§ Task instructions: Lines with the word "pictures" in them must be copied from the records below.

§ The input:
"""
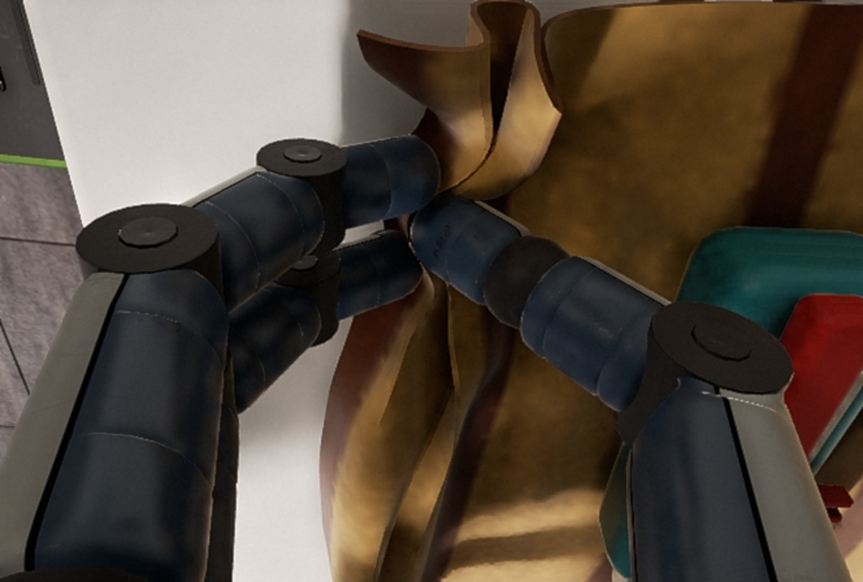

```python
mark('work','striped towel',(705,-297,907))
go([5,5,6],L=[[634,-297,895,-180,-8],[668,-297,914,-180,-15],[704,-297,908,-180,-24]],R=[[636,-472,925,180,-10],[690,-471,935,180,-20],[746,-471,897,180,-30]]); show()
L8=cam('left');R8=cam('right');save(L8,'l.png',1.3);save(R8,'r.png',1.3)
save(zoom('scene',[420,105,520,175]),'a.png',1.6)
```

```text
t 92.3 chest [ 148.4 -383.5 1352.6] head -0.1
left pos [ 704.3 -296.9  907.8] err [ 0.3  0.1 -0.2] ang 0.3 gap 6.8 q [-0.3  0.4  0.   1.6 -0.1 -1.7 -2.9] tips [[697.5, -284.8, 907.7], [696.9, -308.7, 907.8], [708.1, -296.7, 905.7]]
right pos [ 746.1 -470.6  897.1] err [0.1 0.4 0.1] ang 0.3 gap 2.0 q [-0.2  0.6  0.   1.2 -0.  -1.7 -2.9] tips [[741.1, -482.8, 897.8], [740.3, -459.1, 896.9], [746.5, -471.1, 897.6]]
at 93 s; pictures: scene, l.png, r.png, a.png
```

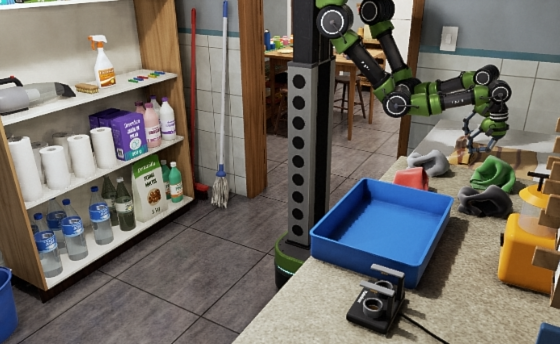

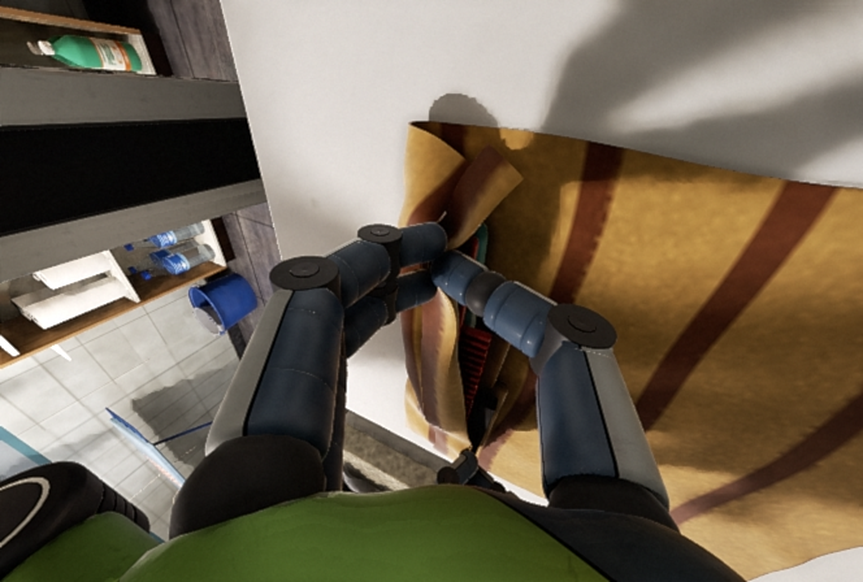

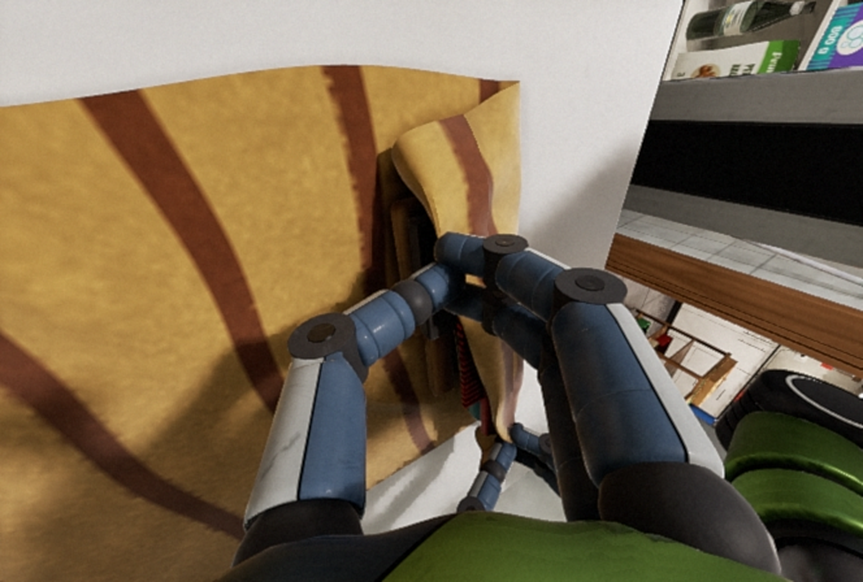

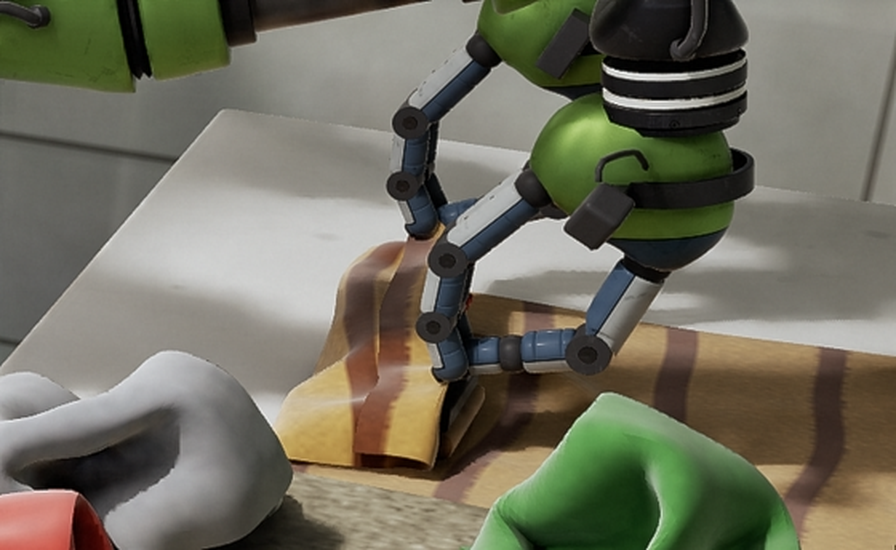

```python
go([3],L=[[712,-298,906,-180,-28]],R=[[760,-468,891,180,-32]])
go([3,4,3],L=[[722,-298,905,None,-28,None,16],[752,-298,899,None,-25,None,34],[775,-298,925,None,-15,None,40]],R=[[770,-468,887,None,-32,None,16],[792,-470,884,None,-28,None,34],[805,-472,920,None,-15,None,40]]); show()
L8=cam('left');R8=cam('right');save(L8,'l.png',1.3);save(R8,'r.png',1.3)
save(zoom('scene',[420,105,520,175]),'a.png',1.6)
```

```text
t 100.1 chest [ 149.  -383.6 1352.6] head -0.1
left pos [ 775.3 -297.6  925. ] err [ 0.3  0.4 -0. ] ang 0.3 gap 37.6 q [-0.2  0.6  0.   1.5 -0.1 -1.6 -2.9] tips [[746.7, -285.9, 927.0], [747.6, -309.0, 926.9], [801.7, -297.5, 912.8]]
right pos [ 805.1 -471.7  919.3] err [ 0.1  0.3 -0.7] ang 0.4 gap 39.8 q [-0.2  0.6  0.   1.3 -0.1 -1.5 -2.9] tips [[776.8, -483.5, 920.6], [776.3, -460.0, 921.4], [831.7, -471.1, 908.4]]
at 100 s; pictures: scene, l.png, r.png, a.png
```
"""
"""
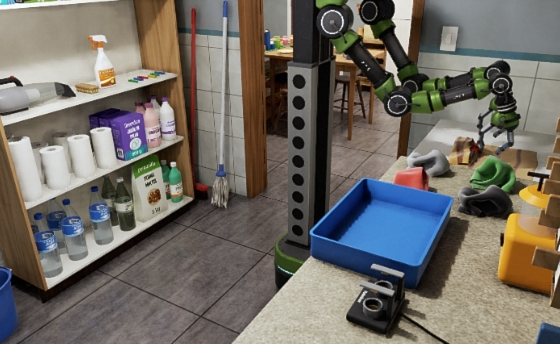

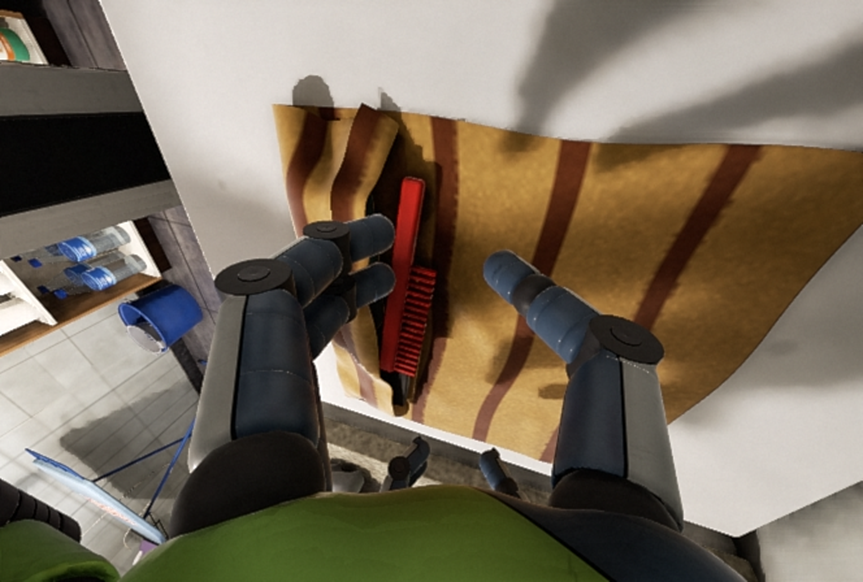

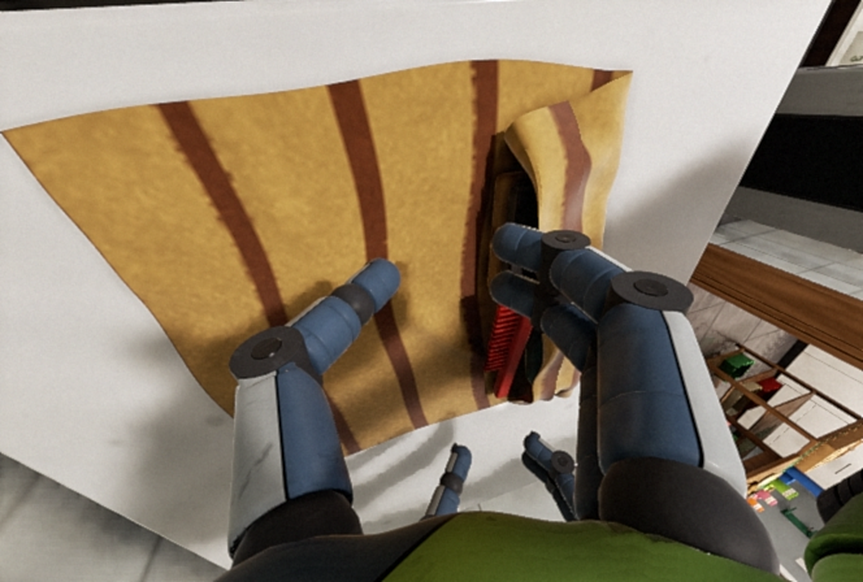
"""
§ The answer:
at 93 s; pictures: scene, l.png, r.png, a.png
at 100 s; pictures: scene, l.png, r.png, a.png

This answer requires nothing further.